Ich sehe die Verpflichtung der Telekommunikationsanbieter zur Vorratsdatenspeicherung nach wie vor kritisch. Ebenso wie meine Kolleginnen und Kollegen der SPD-Bundestagsfraktion nehme ich sowohl die Verantwortung für eine wirksame Kriminalitätsbekämpfung als auch die Verpflichtung für Bürgerrechte ernst. Ich habe meine Vorbehalte gegen die EU-Regelung zur "Vorratsdatenspeicherung" erst aufgegeben, nachdem die Bundesregierung in Brüssel einen tragbaren Kompromiss erzielt hat, dem letztlich auch das Europäische Parlament zustimmte. Der deutschen Regierung ist es auf europäischer Ebene gelungen, die "Vorratsdatenspeicherung" auf das zu reduzieren, was zur Bekämpfung von Terrorismus und Kriminalität tatsächlich erforderlich und angemessen ist.
Beim Internet wird schließlich lediglich gespeichert, dass sich der Nutzer online befindet. Es werden ebenfalls Daten zur Internettelefonie und bezüglich der E-Mail-Dienste gespeichert. Inhalte, wie immer behauptet wird, also auch Informationen, welche Websites benutzt werden, werden auch hier nicht gespeichert. Denn Daten, die Aufschluss über den Inhalt einer Kommunikation (z.B. E-Mail oder Telefongespräch oder Seiten, die ein Nutzer aufgerufen hat) geben, dürfen nach der Richtlinie nicht gespeichert werden.
Dennoch ist und bleibt es unbestritten, dass die Einführung gesetzlicher Speicherungspflichten für Telekommunikationsverkehrsdaten in die Grundrechte sowohl der Nutzer als auch der Anbieter von Telekommunikationsdiensten eingreift; konkret betroffen hiervon sind das Fernmeldegeheimnis nach Artikel 10 Abs. 1 des Grundgesetzes (GG) und die Freiheit der Berufsausübung nach Artikel 12 Abs. 1 GG. Die Abfrage der gespeicherten Daten kann zudem weitere Grundrechte, wie etwa die Presse- und Rundfunkfreiheit nach Artikel 5 Abs. 1 Satz 2 GG berühren. Betroffen sein können zudem das Zeugnisverweigerungsrecht bestimmter Berufsgruppen, beispielsweise von Anwälten und Seelsorgern. Die Grundrechte und auch die Zeugnisverweigerungsrechte sind in einem freiheitlichen demokratischen Gemeinwesen von besonders großer Bedeutung. Eingriffe in diese Grundrechte, von denen zahlreiche Personen betroffen werden, die in keiner Beziehung zu einem konkreten Tatvorwurf stehen und den Eingriff durch ihr Verhalten nicht veranlasst haben, sind besonders schwerwiegend und bedürfen deshalb einer besonderen Rechtfertigung.
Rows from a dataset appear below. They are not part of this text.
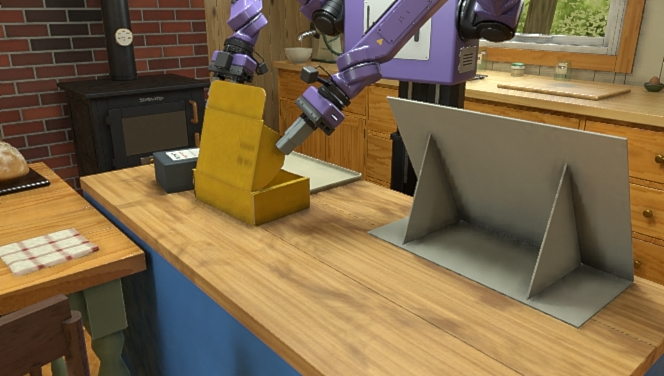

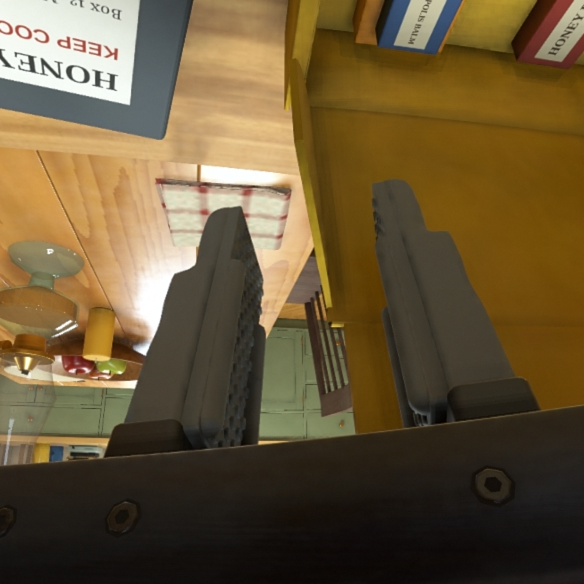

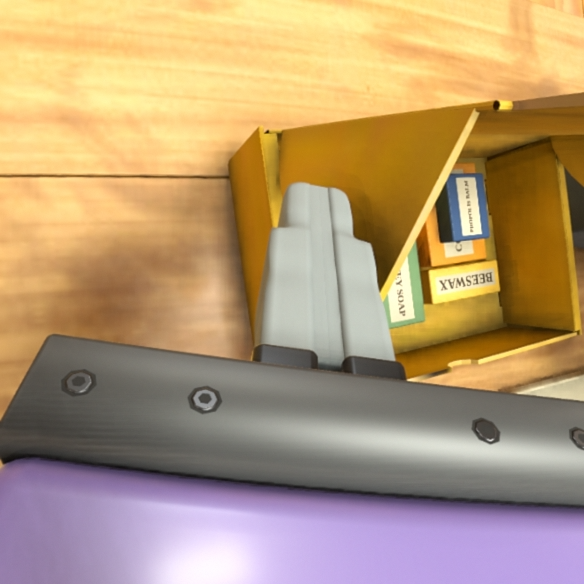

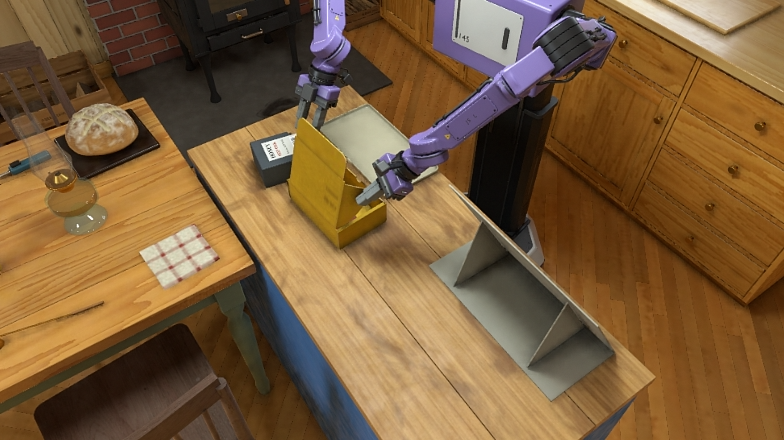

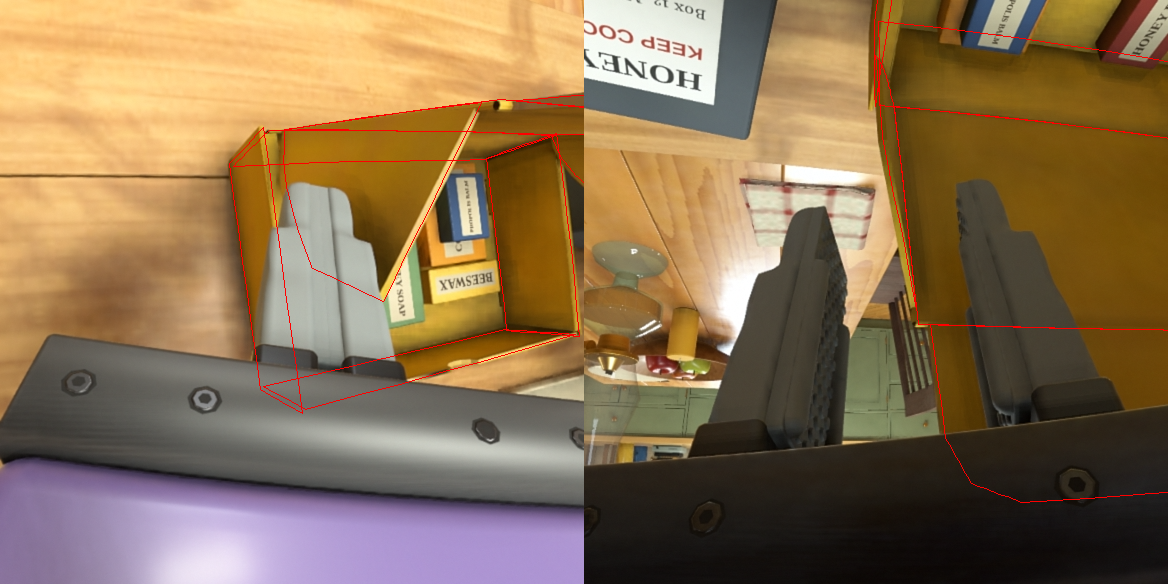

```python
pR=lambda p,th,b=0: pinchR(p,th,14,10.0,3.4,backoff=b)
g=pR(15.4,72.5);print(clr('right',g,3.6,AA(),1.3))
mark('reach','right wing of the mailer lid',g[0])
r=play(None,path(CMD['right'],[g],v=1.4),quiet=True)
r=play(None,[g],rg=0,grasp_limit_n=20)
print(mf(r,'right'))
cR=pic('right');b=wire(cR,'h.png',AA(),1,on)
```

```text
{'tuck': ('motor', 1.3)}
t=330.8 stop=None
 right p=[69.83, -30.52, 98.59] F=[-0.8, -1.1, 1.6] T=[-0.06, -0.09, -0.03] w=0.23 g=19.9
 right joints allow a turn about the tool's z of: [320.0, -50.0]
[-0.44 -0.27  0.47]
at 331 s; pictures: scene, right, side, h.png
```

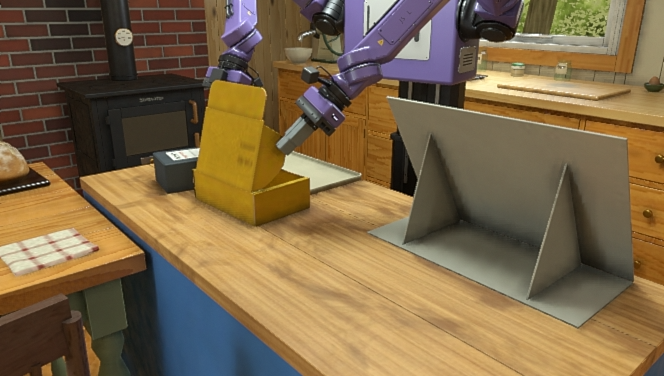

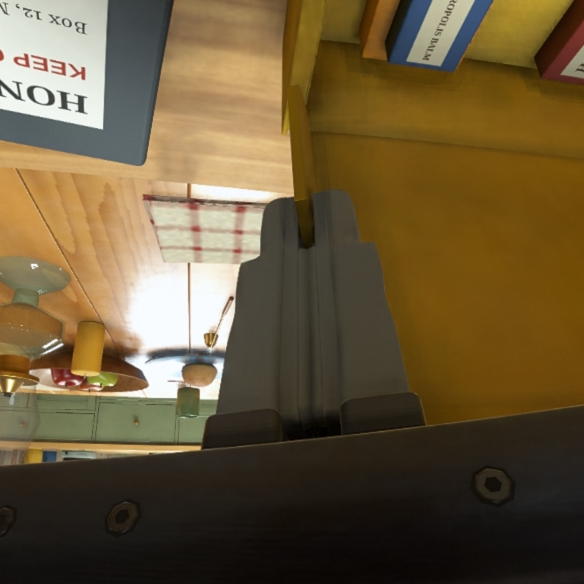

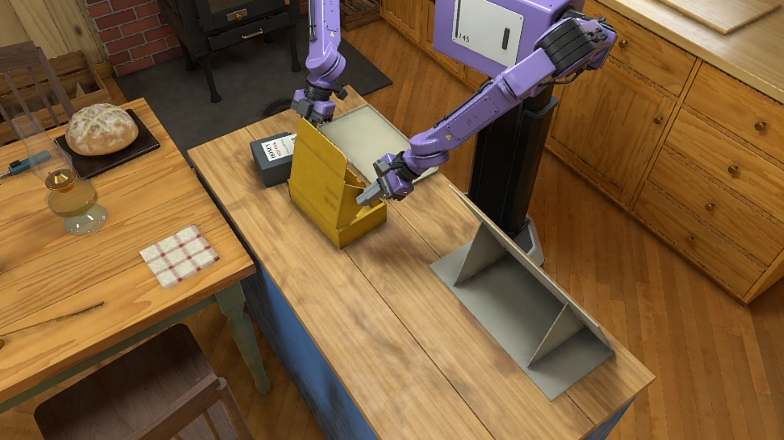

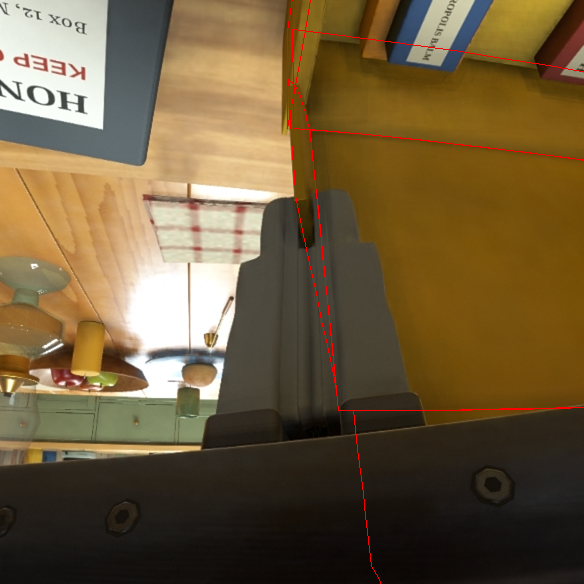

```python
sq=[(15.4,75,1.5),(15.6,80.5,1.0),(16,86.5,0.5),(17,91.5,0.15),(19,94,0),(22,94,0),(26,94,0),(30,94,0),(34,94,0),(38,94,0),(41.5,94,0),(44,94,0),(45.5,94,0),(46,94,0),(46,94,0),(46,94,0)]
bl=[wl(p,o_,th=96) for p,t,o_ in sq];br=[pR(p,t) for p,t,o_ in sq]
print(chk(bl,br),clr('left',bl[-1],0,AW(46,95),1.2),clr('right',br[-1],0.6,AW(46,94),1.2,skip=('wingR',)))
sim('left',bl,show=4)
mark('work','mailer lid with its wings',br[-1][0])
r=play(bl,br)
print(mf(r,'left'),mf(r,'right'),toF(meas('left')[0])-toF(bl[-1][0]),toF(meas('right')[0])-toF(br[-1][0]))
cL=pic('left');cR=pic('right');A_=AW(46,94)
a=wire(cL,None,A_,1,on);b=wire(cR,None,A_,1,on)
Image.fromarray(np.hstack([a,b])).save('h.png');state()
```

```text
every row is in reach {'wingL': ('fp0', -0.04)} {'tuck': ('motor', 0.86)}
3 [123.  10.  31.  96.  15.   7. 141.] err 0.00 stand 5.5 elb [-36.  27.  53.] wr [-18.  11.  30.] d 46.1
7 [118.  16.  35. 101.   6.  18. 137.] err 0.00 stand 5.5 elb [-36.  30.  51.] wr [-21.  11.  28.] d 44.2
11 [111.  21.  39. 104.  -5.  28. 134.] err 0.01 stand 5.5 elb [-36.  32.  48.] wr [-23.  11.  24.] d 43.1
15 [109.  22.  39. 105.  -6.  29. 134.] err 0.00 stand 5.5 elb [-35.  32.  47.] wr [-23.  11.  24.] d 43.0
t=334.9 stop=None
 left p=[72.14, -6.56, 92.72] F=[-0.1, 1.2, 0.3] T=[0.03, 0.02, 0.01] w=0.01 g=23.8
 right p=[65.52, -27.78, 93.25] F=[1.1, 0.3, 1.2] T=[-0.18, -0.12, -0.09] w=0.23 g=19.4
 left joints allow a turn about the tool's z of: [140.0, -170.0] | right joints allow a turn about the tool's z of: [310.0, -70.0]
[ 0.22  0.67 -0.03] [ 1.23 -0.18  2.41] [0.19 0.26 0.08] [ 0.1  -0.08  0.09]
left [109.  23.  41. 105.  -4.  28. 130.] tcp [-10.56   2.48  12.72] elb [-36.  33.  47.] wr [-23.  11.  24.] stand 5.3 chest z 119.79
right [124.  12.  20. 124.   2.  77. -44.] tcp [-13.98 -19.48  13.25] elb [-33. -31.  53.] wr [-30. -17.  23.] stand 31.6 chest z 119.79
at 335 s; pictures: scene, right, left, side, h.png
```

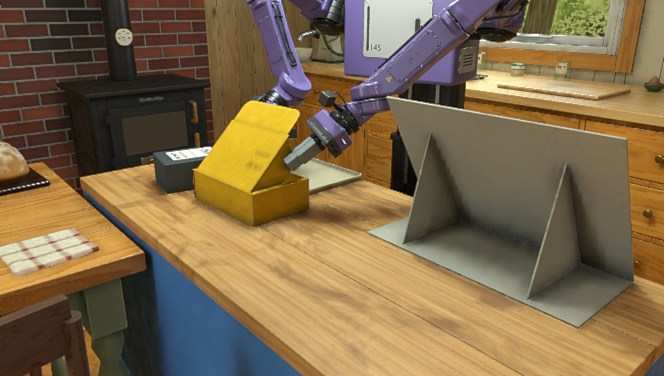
Das gilt erst recht für das Vorhaben einer solch weitreichenden verdachtsunabhängigen Speicherung von Kommunikationsdaten auf Vorrat.
Ich habe mich im parlamentarischen Verfahren dafür eingesetzt, dass die Umsetzung und Anwendung der Vorratsdatenspeicherung tatsächlich nur auf das reduziert wird, was zur Bekämpfung von Terrorismus und Kriminalität tatsächlich erforderlich und angemessen ist. Die sensiblen Freiheitsrechte der Bürgerinnen und Bürger, insbesondere auch das Berufgeheimnis (beispielsweise von Journalisten) dürfen dabei nicht an zentralen Stellen eingeschränkt werden. Wir haben auch gefordert, die tatsächliche Anwendung nach einiger Zeit zu überprüfen.